The sourcing notes are the important part. The automation handles retrieval and formatting. The judgment calls — what to do when the manufacturer page and a Wikipedia article give different cruise speeds, or when a figure only appears in a forum post — still require a human decision. The sourcing notes surface those cases rather than resolving them silently. An admin dashboard receives the structured output and flags anything that needs review before the profile goes live.
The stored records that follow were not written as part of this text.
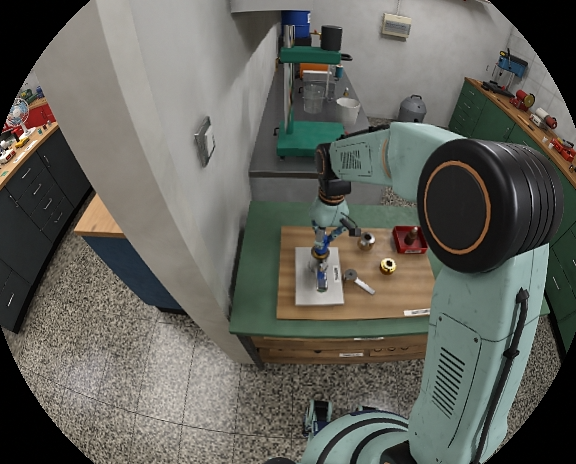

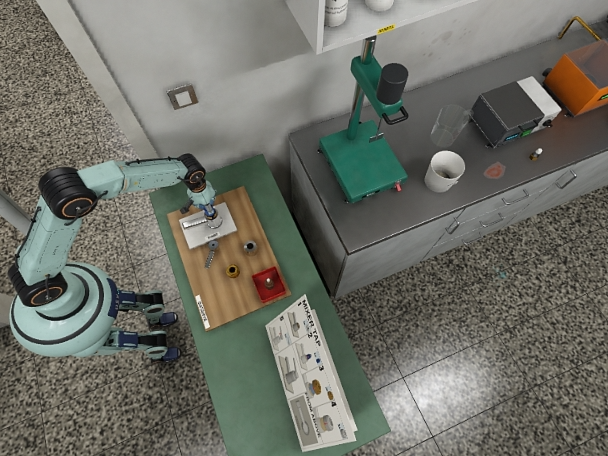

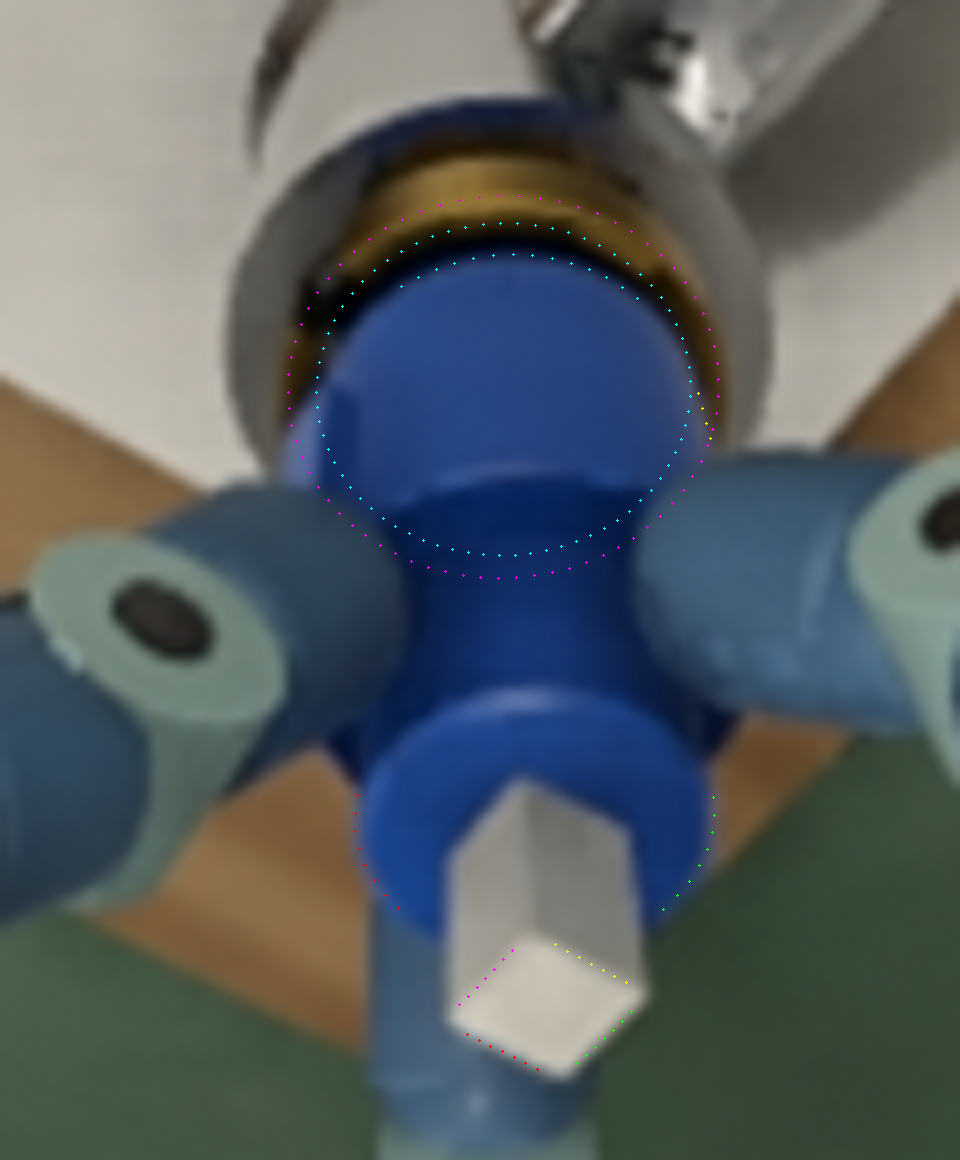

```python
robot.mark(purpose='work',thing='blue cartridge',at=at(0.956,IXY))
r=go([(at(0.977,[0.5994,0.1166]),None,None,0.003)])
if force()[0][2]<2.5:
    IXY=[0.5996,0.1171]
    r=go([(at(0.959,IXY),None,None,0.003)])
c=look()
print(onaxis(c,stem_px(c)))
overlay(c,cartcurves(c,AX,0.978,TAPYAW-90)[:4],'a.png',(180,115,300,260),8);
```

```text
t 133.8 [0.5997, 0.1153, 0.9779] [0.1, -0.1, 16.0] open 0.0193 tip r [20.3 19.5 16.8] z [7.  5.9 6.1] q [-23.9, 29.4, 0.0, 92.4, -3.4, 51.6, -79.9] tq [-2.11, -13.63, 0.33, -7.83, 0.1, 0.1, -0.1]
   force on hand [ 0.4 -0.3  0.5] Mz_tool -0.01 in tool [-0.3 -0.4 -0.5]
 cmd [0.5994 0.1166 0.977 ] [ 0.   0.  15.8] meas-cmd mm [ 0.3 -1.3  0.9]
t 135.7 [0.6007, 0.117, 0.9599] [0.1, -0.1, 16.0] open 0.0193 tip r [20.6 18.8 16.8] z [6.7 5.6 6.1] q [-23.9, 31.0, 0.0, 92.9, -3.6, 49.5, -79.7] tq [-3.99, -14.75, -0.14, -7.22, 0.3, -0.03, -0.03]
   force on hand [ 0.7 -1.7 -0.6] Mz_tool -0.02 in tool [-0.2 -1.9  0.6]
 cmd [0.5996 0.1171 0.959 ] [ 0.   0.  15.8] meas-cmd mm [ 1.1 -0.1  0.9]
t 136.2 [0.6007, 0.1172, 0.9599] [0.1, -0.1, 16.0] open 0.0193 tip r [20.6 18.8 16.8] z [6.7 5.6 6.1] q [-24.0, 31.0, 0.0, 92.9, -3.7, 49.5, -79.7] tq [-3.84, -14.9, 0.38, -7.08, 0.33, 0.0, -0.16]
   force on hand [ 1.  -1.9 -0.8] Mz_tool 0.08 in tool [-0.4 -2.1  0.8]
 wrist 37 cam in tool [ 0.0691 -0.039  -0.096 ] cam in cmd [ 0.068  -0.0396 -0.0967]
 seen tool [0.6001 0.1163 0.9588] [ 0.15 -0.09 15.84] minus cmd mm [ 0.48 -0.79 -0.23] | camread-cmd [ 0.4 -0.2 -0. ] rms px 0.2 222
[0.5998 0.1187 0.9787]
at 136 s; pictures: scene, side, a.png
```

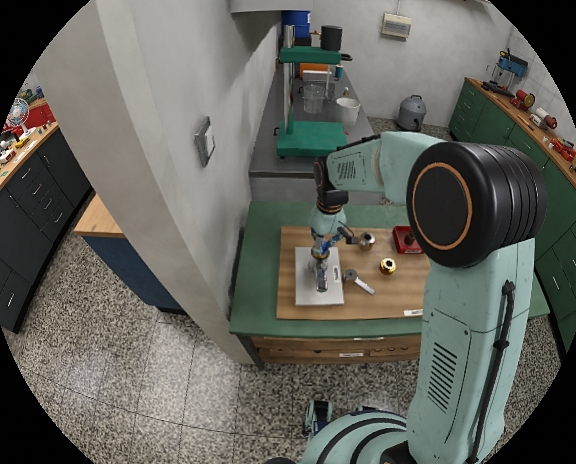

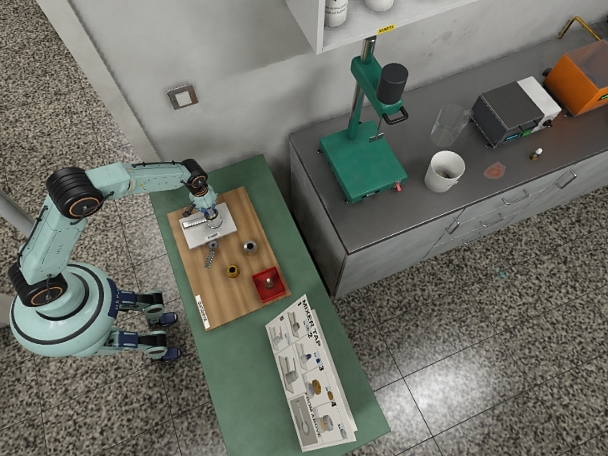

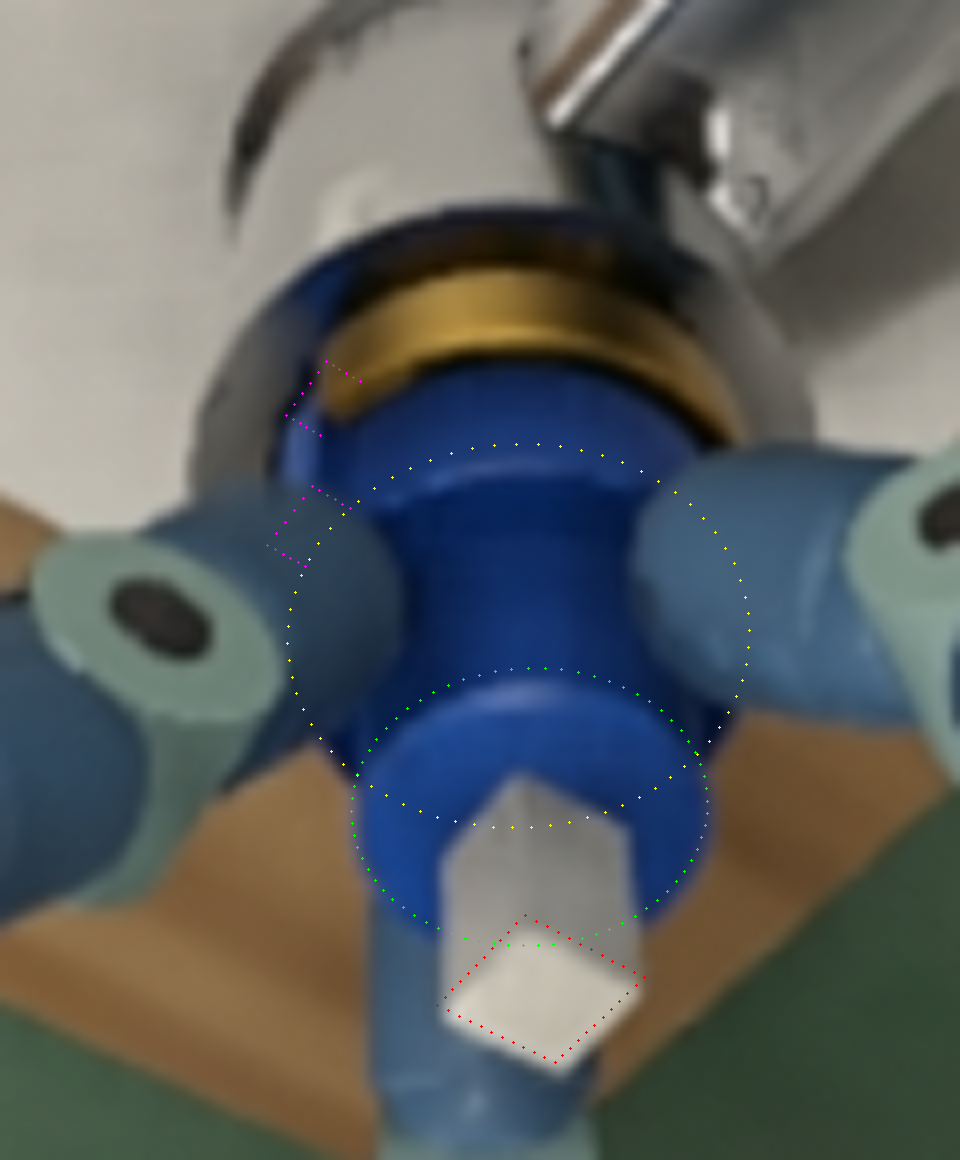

What changed with automation was speed and consistency. Adding a new aircraft profile went from an hour of manual research across multiple tabs to a review-and-validate workflow. The database grew faster and with fewer inconsistencies introduced by fatigue or varying attention to source priority.
What this generalises to
The sequence is not specific to aviation. Domain-specific products regularly encounter the same situation: the data you need exists, but it is either closed and expensive or public and incomplete, and neither option works as-is.
The steps that follow are the same regardless of domain. Define what the data needs to do before evaluating any source against it. Find the closest public source and establish what it covers and what it does not. Fill the gaps with a defined source hierarchy, ranked by reliability, with explicit rules for conflicts. Automate retrieval once the process is stable enough to describe precisely, and preserve the judgment layer for cases the automation cannot resolve cleanly.
The design decision precedes the data work. Getting that order right is most of the problem.